The ANTARES and KM3NeT neutrino telescopes: status and outlook for acoustic studies

12 Jun 2018, 15:00
30m

Speaker

Veronique Van Elewyck (Universite Paris Diderot)

Description

ANTARES, the largest underwater neutrino telescope in the Northern Hemisphere, has been continuously operating since 2007 in the Mediterranean Sea. It consists of an array of vertical lines, hosting triplets of optical modules that detect the Cherenkov light emitted by charged particles originating from neutrino interactions in and around the detector. The transparency of the water allows for a very good angular resolution in the reconstruction of signatures of interactions from neutrinos of all flavors. This results in unprecedented sensitivity for neutrino source searches in the Southern Sky at TeV energies, so that valuable constraints can be set on the origin of the cosmic neutrino flux discovered by the IceCube detector. ANTARES also comprised an acoustic test system, dubbed AMADEUS, featuring 36 acoustic
sensors, which have been taking data from 2008 to 2015 in the context of a
feasibility study towards acoustic detection of ultra-high energy neutrinos in sea water.

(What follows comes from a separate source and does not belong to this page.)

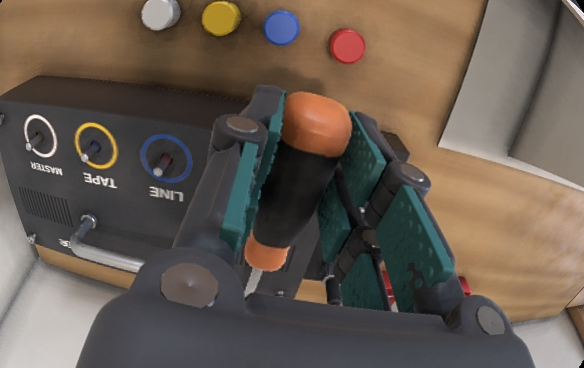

Building on the successful experience of ANTARES the next generation KM3NeT neutrino telescope is now under construction in the Mediterranean Sea. Two detectors with the same technology but different granularity are foreseen: ARCA designed to search for high energy (TeV-PeV) cosmic neutrinos (~Gton instrumented volume, offshore Capo Passero, Italy) and ORCA that will focus on atmospheric neutrino oscillations at the GeV scale (with ~few Mtons instrumented volume, offshore Toulon, France), addressing the question of the neutrino mass hierarchy. KM3NeT provides an excellent framework for an improved acoustic detection test setup. The acoustic sensors dedicated to the position calibration of the detector can be used for neutrino detection investigations. New concepts, in particular fibre-based hydrophones, are also under study to further increase the sensitive volume of KM3NeT beyond the volume instrumented with optical detectors.

This talk presents an overview of the status and of the main results of ANTARES, and discusses the scientific perspectives for KM3NeT, with a focus on acoustic detection devices and methods.